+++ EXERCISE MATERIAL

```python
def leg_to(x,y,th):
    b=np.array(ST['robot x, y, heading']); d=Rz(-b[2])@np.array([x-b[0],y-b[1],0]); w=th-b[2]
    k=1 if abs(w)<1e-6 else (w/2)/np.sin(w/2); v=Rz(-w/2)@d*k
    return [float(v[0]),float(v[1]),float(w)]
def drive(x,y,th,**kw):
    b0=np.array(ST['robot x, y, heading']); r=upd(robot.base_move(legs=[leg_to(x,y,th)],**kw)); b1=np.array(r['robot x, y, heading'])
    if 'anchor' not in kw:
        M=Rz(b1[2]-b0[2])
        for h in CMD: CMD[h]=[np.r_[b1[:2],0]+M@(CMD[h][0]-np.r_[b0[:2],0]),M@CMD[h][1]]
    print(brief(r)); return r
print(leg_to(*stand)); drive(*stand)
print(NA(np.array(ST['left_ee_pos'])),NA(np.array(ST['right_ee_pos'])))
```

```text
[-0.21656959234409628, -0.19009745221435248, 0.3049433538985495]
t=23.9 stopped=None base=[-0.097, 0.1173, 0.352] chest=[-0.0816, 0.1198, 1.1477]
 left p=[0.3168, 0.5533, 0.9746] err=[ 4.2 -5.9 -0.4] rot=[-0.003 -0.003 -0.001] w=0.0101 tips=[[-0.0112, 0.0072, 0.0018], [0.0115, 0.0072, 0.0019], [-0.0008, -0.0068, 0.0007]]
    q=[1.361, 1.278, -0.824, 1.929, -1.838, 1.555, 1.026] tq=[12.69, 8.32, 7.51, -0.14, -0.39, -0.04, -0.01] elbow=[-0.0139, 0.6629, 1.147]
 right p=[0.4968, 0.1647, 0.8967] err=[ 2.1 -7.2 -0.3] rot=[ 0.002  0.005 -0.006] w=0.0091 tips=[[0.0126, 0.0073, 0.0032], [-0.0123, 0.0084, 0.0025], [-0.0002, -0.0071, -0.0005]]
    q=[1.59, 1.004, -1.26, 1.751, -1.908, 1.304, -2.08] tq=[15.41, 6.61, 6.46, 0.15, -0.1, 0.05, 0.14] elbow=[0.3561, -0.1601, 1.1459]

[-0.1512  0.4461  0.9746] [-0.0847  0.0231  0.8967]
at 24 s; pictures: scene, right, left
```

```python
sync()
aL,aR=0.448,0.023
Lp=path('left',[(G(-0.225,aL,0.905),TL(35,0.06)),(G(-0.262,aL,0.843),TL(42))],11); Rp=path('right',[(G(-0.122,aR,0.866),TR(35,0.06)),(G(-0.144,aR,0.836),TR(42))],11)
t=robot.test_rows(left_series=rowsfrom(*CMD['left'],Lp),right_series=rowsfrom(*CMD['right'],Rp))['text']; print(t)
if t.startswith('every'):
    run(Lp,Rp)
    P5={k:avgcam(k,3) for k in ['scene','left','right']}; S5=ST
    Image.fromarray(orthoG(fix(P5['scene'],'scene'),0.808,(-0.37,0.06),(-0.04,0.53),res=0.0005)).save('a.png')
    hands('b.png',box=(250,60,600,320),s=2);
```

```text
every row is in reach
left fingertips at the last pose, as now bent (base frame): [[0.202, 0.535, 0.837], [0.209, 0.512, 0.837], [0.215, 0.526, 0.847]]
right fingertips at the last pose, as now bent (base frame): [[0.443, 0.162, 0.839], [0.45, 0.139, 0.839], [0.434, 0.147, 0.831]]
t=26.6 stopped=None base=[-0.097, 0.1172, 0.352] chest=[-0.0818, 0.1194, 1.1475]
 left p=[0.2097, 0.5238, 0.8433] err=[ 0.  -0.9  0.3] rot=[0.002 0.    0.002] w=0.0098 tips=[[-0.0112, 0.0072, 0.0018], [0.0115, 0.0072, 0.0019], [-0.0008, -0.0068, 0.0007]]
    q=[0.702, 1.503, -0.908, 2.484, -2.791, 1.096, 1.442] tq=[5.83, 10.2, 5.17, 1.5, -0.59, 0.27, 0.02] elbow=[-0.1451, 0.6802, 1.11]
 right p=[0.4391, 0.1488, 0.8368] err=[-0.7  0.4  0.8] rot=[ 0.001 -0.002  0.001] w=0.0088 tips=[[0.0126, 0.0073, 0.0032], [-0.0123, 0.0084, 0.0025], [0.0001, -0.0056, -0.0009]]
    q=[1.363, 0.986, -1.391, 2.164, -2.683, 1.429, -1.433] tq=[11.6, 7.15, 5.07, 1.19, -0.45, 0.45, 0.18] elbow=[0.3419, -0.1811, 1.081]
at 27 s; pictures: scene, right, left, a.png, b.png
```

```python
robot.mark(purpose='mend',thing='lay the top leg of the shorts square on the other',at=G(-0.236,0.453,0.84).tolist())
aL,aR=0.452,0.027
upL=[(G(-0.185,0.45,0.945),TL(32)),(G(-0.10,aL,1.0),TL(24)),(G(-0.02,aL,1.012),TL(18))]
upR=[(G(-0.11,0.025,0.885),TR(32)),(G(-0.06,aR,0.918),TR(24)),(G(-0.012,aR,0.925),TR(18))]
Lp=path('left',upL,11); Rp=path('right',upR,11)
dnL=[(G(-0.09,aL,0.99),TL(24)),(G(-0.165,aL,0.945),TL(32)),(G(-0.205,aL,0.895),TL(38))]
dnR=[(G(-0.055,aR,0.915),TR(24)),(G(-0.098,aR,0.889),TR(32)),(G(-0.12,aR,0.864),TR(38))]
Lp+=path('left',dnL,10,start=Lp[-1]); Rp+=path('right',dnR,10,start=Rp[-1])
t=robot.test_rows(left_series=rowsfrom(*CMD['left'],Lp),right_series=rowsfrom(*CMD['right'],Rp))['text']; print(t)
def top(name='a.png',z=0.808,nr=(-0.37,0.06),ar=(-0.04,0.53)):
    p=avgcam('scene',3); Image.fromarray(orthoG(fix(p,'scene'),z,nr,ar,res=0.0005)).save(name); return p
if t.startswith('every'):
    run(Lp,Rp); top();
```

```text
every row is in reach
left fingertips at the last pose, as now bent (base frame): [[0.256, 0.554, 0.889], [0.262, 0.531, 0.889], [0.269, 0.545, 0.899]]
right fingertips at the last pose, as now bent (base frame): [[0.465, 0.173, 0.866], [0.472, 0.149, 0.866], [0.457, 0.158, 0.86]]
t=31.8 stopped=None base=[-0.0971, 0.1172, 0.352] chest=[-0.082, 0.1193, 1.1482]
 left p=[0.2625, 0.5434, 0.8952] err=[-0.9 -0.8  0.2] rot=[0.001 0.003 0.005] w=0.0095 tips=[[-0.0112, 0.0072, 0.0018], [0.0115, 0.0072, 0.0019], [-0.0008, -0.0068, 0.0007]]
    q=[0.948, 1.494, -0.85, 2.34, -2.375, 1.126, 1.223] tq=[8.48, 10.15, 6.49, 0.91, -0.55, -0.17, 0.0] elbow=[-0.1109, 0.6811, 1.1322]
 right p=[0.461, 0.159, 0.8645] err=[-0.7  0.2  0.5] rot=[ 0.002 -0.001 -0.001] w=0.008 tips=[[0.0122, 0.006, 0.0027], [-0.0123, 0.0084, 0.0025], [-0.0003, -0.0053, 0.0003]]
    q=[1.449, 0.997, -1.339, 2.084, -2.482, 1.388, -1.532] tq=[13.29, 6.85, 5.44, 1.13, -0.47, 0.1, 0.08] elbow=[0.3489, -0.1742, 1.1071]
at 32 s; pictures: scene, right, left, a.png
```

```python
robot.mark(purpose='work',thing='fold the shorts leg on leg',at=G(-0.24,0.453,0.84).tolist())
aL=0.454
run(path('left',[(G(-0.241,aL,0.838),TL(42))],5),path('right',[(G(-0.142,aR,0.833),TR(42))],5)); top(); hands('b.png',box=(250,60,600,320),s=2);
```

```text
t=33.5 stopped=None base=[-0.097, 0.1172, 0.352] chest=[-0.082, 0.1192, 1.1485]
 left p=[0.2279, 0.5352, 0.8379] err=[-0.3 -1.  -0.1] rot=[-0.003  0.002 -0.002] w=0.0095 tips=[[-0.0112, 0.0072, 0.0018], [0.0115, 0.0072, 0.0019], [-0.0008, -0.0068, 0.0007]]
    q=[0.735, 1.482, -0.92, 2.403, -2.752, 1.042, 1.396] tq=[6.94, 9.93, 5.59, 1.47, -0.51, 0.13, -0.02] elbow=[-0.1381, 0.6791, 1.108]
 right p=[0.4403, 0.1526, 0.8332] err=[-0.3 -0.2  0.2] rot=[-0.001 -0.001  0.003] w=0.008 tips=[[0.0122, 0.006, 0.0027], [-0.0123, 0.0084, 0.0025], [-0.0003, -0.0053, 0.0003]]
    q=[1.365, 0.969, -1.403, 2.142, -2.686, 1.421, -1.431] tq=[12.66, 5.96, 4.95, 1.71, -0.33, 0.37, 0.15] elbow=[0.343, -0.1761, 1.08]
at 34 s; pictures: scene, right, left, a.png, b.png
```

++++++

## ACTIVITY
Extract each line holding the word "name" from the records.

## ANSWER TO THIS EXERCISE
def top(name='a.png',z=0.808,nr=(-0.37,0.06),ar=(-0.04,0.53)):
    p=avgcam('scene',3); Image.fromarray(orthoG(fix(p,'scene'),z,nr,ar,res=0.0005)).save(name); return p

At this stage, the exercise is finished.